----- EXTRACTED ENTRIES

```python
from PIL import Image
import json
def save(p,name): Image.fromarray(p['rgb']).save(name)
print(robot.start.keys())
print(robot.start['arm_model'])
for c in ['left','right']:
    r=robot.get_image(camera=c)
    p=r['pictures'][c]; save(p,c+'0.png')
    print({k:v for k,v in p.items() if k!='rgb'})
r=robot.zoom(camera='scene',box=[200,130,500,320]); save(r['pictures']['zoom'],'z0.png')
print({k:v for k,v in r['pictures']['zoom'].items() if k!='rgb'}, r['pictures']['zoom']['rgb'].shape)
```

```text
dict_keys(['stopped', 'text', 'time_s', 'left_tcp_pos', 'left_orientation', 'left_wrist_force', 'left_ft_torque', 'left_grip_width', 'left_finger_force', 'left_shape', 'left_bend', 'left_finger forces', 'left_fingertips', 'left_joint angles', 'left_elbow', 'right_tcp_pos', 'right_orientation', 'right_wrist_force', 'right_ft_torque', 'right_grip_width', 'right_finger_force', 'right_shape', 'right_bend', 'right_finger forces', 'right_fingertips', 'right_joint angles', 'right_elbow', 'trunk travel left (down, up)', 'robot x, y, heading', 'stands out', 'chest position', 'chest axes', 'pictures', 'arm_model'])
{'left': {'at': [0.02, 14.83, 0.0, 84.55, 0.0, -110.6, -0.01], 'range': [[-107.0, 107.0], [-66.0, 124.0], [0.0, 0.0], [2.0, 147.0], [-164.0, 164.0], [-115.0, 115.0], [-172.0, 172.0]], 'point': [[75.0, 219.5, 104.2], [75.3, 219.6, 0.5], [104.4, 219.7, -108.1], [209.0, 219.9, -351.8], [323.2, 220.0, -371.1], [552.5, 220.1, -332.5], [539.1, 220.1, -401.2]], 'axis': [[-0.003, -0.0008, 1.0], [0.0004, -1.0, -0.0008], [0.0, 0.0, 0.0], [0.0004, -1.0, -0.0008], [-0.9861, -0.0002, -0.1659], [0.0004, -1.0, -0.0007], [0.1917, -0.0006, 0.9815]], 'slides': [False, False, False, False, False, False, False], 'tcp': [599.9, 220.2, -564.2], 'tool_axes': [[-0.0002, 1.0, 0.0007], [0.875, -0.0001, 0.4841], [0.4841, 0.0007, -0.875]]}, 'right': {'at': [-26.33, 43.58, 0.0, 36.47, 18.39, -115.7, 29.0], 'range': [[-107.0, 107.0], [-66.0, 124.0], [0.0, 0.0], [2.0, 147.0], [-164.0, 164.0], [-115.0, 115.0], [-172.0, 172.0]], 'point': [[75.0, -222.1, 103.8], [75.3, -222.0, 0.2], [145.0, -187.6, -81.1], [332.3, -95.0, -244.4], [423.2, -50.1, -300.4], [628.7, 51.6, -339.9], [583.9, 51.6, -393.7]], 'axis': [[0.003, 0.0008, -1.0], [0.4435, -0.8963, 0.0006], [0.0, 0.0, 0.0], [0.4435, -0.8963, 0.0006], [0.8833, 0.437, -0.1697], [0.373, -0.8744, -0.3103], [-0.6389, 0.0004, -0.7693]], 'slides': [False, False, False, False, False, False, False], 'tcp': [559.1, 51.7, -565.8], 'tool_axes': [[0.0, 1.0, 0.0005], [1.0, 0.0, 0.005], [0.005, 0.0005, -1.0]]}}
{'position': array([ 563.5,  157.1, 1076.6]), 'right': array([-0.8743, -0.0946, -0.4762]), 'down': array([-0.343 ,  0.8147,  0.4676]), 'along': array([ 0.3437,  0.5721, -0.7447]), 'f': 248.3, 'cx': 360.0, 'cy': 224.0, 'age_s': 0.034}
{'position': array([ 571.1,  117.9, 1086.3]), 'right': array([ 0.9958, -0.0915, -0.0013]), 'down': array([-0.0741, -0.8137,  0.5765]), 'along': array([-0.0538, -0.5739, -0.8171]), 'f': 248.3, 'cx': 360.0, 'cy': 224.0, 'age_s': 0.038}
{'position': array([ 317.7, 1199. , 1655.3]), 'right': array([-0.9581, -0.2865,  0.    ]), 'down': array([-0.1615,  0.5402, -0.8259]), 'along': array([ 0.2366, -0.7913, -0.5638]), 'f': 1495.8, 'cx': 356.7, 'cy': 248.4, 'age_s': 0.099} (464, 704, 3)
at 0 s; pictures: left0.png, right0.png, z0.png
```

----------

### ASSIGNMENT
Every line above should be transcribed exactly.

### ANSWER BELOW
```python
from PIL import Image
import json
def save(p,name): Image.fromarray(p['rgb']).save(name)
print(robot.start.keys())
print(robot.start['arm_model'])
for c in ['left','right']:
    r=robot.get_image(camera=c)
    p=r['pictures'][c]; save(p,c+'0.png')
    print({k:v for k,v in p.items() if k!='rgb'})
r=robot.zoom(camera='scene',box=[200,130,500,320]); save(r['pictures']['zoom'],'z0.png')
print({k:v for k,v in r['pictures']['zoom'].items() if k!='rgb'}, r['pictures']['zoom']['rgb'].shape)
```

```text
dict_keys(['stopped', 'text', 'time_s', 'left_tcp_pos', 'left_orientation', 'left_wrist_force', 'left_ft_torque', 'left_grip_width', 'left_finger_force', 'left_shape', 'left_bend', 'left_finger forces', 'left_fingertips', 'left_joint angles', 'left_elbow', 'right_tcp_pos', 'right_orientation', 'right_wrist_force', 'right_ft_torque', 'right_grip_width', 'right_finger_force', 'right_shape', 'right_bend', 'right_finger forces', 'right_fingertips', 'right_joint angles', 'right_elbow', 'trunk travel left (down, up)', 'robot x, y, heading', 'stands out', 'chest position', 'chest axes', 'pictures', 'arm_model'])
{'left': {'at': [0.02, 14.83, 0.0, 84.55, 0.0, -110.6, -0.01], 'range': [[-107.0, 107.0], [-66.0, 124.0], [0.0, 0.0], [2.0, 147.0], [-164.0, 164.0], [-115.0, 115.0], [-172.0, 172.0]], 'point': [[75.0, 219.5, 104.2], [75.3, 219.6, 0.5], [104.4, 219.7, -108.1], [209.0, 219.9, -351.8], [323.2, 220.0, -371.1], [552.5, 220.1, -332.5], [539.1, 220.1, -401.2]], 'axis': [[-0.003, -0.0008, 1.0], [0.0004, -1.0, -0.0008], [0.0, 0.0, 0.0], [0.0004, -1.0, -0.0008], [-0.9861, -0.0002, -0.1659], [0.0004, -1.0, -0.0007], [0.1917, -0.0006, 0.9815]], 'slides': [False, False, False, False, False, False, False], 'tcp': [599.9, 220.2, -564.2], 'tool_axes': [[-0.0002, 1.0, 0.0007], [0.875, -0.0001, 0.4841], [0.4841, 0.0007, -0.875]]}, 'right': {'at': [-26.33, 43.58, 0.0, 36.47, 18.39, -115.7, 29.0], 'range': [[-107.0, 107.0], [-66.0, 124.0], [0.0, 0.0], [2.0, 147.0], [-164.0, 164.0], [-115.0, 115.0], [-172.0, 172.0]], 'point': [[75.0, -222.1, 103.8], [75.3, -222.0, 0.2], [145.0, -187.6, -81.1], [332.3, -95.0, -244.4], [423.2, -50.1, -300.4], [628.7, 51.6, -339.9], [583.9, 51.6, -393.7]], 'axis': [[0.003, 0.0008, -1.0], [0.4435, -0.8963, 0.0006], [0.0, 0.0, 0.0], [0.4435, -0.8963, 0.0006], [0.8833, 0.437, -0.1697], [0.373, -0.8744, -0.3103], [-0.6389, 0.0004, -0.7693]], 'slides': [False, False, False, False, False, False, False], 'tcp': [559.1, 51.7, -565.8], 'tool_axes': [[0.0, 1.0, 0.0005], [1.0, 0.0, 0.005], [0.005, 0.0005, -1.0]]}}
{'position': array([ 563.5,  157.1, 1076.6]), 'right': array([-0.8743, -0.0946, -0.4762]), 'down': array([-0.343 ,  0.8147,  0.4676]), 'along': array([ 0.3437,  0.5721, -0.7447]), 'f': 248.3, 'cx': 360.0, 'cy': 224.0, 'age_s': 0.034}
{'position': array([ 571.1,  117.9, 1086.3]), 'right': array([ 0.9958, -0.0915, -0.0013]), 'down': array([-0.0741, -0.8137,  0.5765]), 'along': array([-0.0538, -0.5739, -0.8171]), 'f': 248.3, 'cx': 360.0, 'cy': 224.0, 'age_s': 0.038}
{'position': array([ 317.7, 1199. , 1655.3]), 'right': array([-0.9581, -0.2865,  0.    ]), 'down': array([-0.1615,  0.5402, -0.8259]), 'along': array([ 0.2366, -0.7913, -0.5638]), 'f': 1495.8, 'cx': 356.7, 'cy': 248.4, 'age_s': 0.099} (464, 704, 3)
at 0 s; pictures: left0.png, right0.png, z0.png
```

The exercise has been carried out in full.